Christoph-1 ist seit dem 1. November 1970 im Dienst. Der Eurocopter BK 117 ist in weniger als zwei Minuten startklar.
Es sind oft Minuten, die über Leben und Tod entscheiden. Aus diesem Grund sind die Luftretter in Deutschland nicht mehr wegzudenken. Gerade in ländlichen Regionen ist der Weg zum nächsten Krankenhaus oft sehr weit. Hier ist der Hubschrauber das schnellste und wichtigste Rettungsmittel. National gibt es derzeit 34 Stützpunkte mit 51 Hubschraubern, einer davon – Christoph 1 – ist am Klinikum Harlaching in München stationiert und in weniger als zwei Minuten startklar. Mit den in „Retarus Web Express“ integrierten SMS-Services beschleunigen die Luftretter die Einsatzbereitschaft des Rettungshubschraubers.
Ob Verkehrsunfall, Bergrettung oder Schlaganfall – die Notfallsituationen sind ebenso zahlreich wie die Einsätze: 2013 ist Christoph-1 insgesamt 1.480 mal in die Luft gegangen. Der Hubschrauber mit seiner vier Personen starken Notfallcrew ist technisch wie auch medizinisch hochwertig ausgestattet. Die fliegenden Notärzte sind Chirurgen, Anästhesisten und Internisten aus dem Klinikum Harlaching, die Rettungsassistenten stammen von der Berufsfeuerwehr München. Die zuständige Rettungsleitstelle ist die Integrierte Leitstelle der Berufsfeuerwehr München.
Um kurzfristige Informationen der Bordbesatzung optimal zu koordinieren, nutzt die Luftrettungsstation Christoph 1 den Kurznachrichtendienst SMS. Diese Nachrichten kann sie nun dank Retarus Web Express wesentlich einfacher, schneller und effizienter versenden.
Wie wichtig dies ist, zeigt allein schon der Aufwand: Koordiniert werden müssen neben drei Piloten und 25 Ärzten auch sechs Rettungsassistenten, verantwortlich für medizinische Ausrüstung, Medikamente und Dokumentationen, sowie drei Bordtechniker, die für die Technik des Hubschraubers zuständig sind und die Rettungswinde bedienen müssen. Die Information von Pilot, Notarzt, Rettungsassistent und Bordtechniker über bevorstehende Ereignisse rund um die Luftrettungsstation, wie etwa bei Änderungen des Dienstplans, findet überwiegend per SMS statt.
Insbesondere bei plötzlichen Ausfällen, wie durch Krankheit oder Nicht-Erreichbarkeit innerhalb des Rettungsteams, muss schnell reagiert werden, damit die Einsatzbereitschaft von Christoph 1 gewährleistet ist. Ist beispielsweise ein Arzt nicht erreichbar, werden alle in der Datenbank gespeicherten Ärzte per SMS über den Ausfall informiert und gleichzeitig als Ersatz angefragt.
Ein Problem war bislang die dezentrale Datenhaltung auf mehreren Systemen. Dies führte oft zu ungleichen Datensätzen und damit zu einem erhöhten Pflegeaufwand. Alle Adressbestände, insbesondere Mobilfunknummern, mussten sowohl auf mobilen Endgeräten als auch auf dem System in der Luftrettungsstation Harlaching synchron gehalten werden, damit es zu keinen Verzögerungen bei Personalplanung und damit zu einer Gefährdung der Einsatzbereitschaft kam.
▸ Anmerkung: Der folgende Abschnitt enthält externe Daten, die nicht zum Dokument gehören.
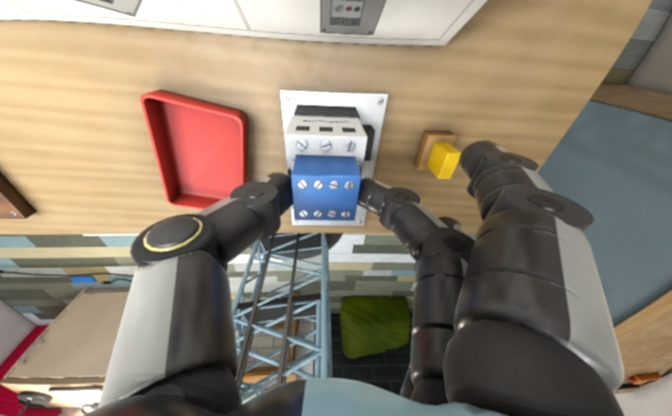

Dank Web Express werden die Kommunikations- und Informationszeiten nun verkürzt und SMS-Kurzmitteilungen sekundenschnell und zuverlässig versendet. Dabei sind für die Luftrettungsstation Harlaching zwei Funktionen entscheidend: Die synchrone Datenhaltung sorgt dafür, dass alle zur Personalplanung notwendigen Daten nun zentral auf der Kommunikationsplattform hinterlegt sind. Änderungen an Datensätzen sind sofort auf allen mit Web Express verbundenen Geräten sichtbar. Die mobile Personalplanung kann zudem die notwendigen SMS-Nachrichten bequem und schnell von jedem Desktop, Notebook, Tablet oder Smartphone aus über die Retarus Messaging Cloud in alle Mobilfunknetze versenden.
Der Koordinator und Leiter des Rettungsdienstpersonals, Roland Gebhardt, ist nun stets in der Lage, unabhängig von Ort und Zeit die Einsatzbereitschaft eines Notfallteams von Christoph 1 viel schneller und einfacher zu koordinieren. Die Zeitersparnis hilft ihm, „im Ernstfall noch effektiver unser hochgestecktes Ziel zu erreichen, die Rettung von Menschenleben“.